La experiencia acumulada por la belga Magotteaux desde su constitución en 1920 como suministrador de piezas de molienda para minería desembocó en una operación de compra por parte de Sigdo Koppers en 2011.
Su presidente chileno no puede por menos que destacar la “eficiencia” de la fundición de Urdiain, con una capacidad de adaptación para haber revertido la tendencia de su mercado doméstico por una apuesta internacional. Tal cambio se significa en el destino del 88% a la exportación.
“Tenemos planes de fomentar la producción y la eficiencia aquí”, avanzó como respaldo al proceso de reflexión que debe concluir con una organización de las instalaciones para un mayor rendimiento. Todo ello -como señaló el director de producción de la planta, David Sola- sin afectar a la plantilla de 123 operarios.
De momento, el interés empresarial de la multinacional chilena para Navarra se concentra en Urdiain, a la espera, no obstante, de los resultados de un nuevo paso en los vínculos que puedan estrechar con la sociedad Bergé en nuevas vías comerciales para el mercado europeo. De otro modo, la alianza puede trasladar a Europa un modelo de colaboración implantado en Latinoamérica. “Se está estudiando con empresas comerciales, no industriales, pero vincula empleo”, precisó Errázuriz.
EL APEGO A NAVARRA
Hay otro factor, de calado afectivo, que es favorable para el presente y futuro del centro de producción de Urdiain. Errázuriz, de 74 años de edad, habla con orgullo de sus orígenes en Arizkun, donde se alza el caserío homónino del que emigró a Chile un antepasado suyo en el siglo XVIII.

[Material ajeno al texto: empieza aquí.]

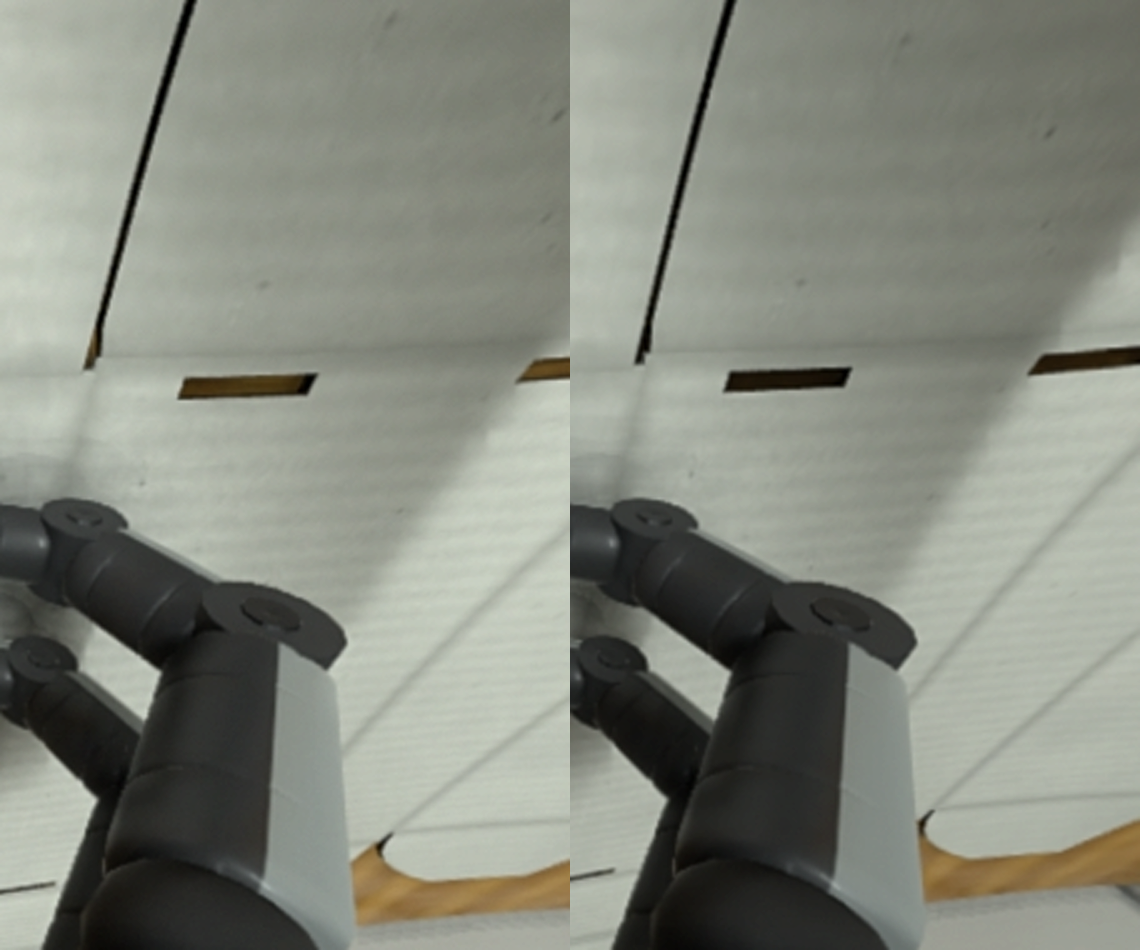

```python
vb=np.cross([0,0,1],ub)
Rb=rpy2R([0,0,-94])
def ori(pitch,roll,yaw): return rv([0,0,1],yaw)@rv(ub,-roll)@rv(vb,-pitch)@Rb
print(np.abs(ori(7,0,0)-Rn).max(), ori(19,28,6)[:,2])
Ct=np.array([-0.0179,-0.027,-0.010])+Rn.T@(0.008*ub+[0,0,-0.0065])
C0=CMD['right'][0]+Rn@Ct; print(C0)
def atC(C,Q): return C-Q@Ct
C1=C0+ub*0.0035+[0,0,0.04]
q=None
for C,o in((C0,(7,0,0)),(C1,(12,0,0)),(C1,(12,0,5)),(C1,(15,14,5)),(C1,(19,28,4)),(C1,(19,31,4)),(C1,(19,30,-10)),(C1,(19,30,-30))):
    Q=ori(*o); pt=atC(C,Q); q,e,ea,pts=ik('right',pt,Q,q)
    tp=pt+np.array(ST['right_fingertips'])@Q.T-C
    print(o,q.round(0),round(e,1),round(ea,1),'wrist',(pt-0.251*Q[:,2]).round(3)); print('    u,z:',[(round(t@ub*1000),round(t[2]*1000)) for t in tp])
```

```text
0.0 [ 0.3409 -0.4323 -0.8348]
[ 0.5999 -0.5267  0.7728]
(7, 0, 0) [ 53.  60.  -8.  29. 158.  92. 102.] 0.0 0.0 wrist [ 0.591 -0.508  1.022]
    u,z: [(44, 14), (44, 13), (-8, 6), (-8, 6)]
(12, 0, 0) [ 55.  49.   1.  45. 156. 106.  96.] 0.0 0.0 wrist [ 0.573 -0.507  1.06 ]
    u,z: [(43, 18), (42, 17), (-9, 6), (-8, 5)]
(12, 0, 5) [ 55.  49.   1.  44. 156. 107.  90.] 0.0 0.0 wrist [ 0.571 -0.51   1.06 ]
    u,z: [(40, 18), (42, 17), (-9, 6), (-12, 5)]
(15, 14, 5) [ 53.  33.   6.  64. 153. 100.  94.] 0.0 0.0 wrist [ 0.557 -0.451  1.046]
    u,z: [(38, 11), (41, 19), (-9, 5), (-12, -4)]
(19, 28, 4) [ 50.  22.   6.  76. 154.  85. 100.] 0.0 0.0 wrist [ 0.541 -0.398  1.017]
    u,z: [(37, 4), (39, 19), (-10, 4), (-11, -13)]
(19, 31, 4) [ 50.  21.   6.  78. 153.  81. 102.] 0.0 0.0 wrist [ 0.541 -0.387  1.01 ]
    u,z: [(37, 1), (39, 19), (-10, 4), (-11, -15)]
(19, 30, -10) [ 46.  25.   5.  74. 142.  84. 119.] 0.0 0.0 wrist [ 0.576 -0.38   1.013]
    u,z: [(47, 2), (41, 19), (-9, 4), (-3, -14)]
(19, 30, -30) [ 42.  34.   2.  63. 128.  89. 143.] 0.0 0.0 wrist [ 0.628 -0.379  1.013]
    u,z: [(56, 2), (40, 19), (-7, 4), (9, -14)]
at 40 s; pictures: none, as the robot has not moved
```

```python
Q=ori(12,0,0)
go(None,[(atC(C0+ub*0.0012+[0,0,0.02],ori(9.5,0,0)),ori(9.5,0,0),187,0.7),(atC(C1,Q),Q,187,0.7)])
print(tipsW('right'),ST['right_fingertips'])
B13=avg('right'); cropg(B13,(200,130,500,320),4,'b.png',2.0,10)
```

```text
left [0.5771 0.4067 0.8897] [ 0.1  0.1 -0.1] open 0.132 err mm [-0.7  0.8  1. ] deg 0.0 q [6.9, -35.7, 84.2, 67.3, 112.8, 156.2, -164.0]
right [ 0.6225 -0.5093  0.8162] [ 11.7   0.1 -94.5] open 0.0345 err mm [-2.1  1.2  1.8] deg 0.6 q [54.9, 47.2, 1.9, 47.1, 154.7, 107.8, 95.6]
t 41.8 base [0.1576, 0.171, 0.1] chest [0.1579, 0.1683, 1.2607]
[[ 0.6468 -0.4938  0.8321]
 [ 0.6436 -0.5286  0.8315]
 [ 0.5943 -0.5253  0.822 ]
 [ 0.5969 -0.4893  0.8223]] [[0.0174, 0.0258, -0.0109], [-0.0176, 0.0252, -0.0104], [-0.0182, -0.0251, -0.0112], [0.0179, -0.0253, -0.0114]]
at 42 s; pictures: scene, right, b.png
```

El baztanés, heredero a su vez de un originario de Aranaz, de Cinco Villas, inicio una dinastía en el país sudamericano que acabó granjeando una gran fortuna y destacando en la política con presidentes, ministros, diplomáticos, empresarios y una mecenas de Picasso. Como rostro conocido, de los seis hermanos que forman la generación del presidente de Sigdo Koppers, Francisco Javier fue nombrado por el actual Papa miembro de su consejo asesor para idear la estructura de la Iglesia ante el reto del siglo XXI. Desde su condición de cardenal emérito de Santiago de Chile, ha vivido con inquietud la situación convulsa que se abate sobre la Iglesia chilena con la aceptación de tres renuncias días atrás de obispos por falta de transparencia en casos de abusos sexuales a menores en sus diócesis. “Es un momento difícil para Chile. Todos lo hemos vivido mal”, confiesa Juan Eduardo Errázuriz.

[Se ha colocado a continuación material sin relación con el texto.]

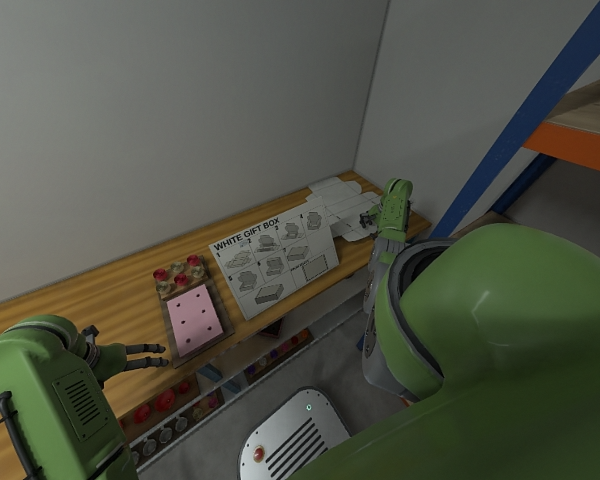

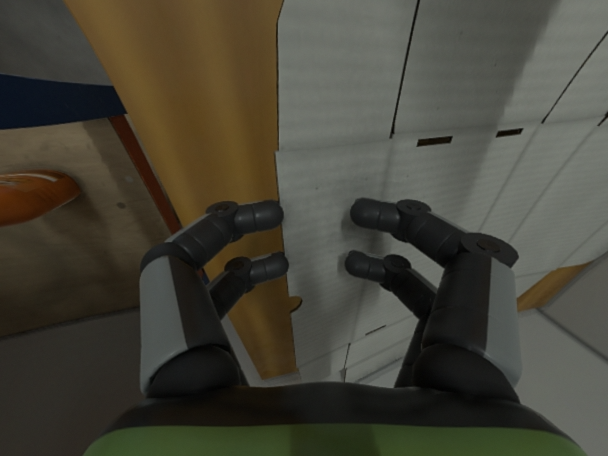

Su impresión particular de la política internacional, con el plan de aranceles anunciado por Trump, se concreta en una opinión tajante: “Pésimo lo de Trump”. Confía, por otro lado, que España no pierda la senda del “aumento de la inversión y el descenso del paro” con el cambio de Gobierno. Sea como fuere, promete volver cada vez que pueda al caserío de Erratzuriz, en Arizkun.
Magotteaux
123 operarios componen la actual plantilla.

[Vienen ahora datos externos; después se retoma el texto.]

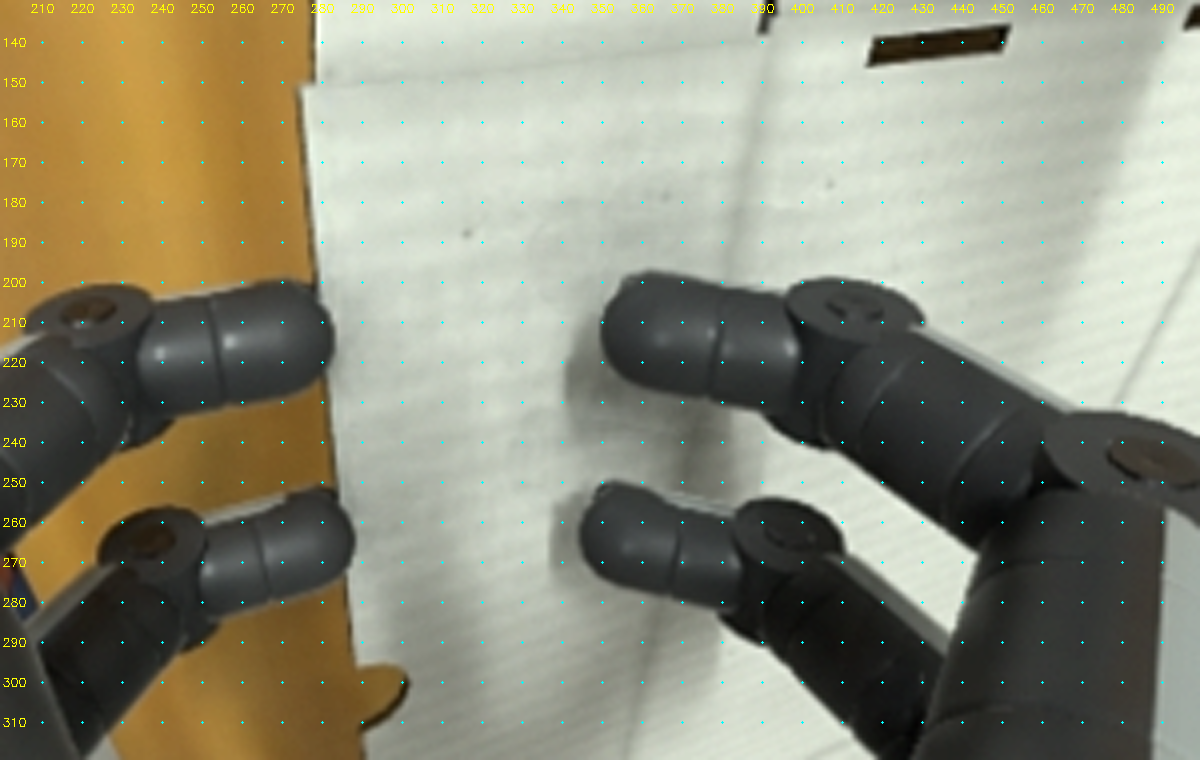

1. Orígenes. La factoría de Urdiain, fundada en agosto de 1968, nació como Magotteaux-Luzuriaga. En sus 50 años de trayectoria ha ocupado a 700 personas.
2. Exporta a 10 países. Está especializada en producción de piezas de fundición y aceros aleados de alta resistencia para los sectores cementero, minero, canteras, siderurgia y dragaje. El 88% de las 7.000 toneladas producidas en 2017 se destinó a exportación.
3. Sigdo Koppers adquirió el grupo belga Magotteaux en 2011. Sus 19 puntos de producción, incluido el de Urdiain, pasó a engrosar el organigrama del gigante chileno.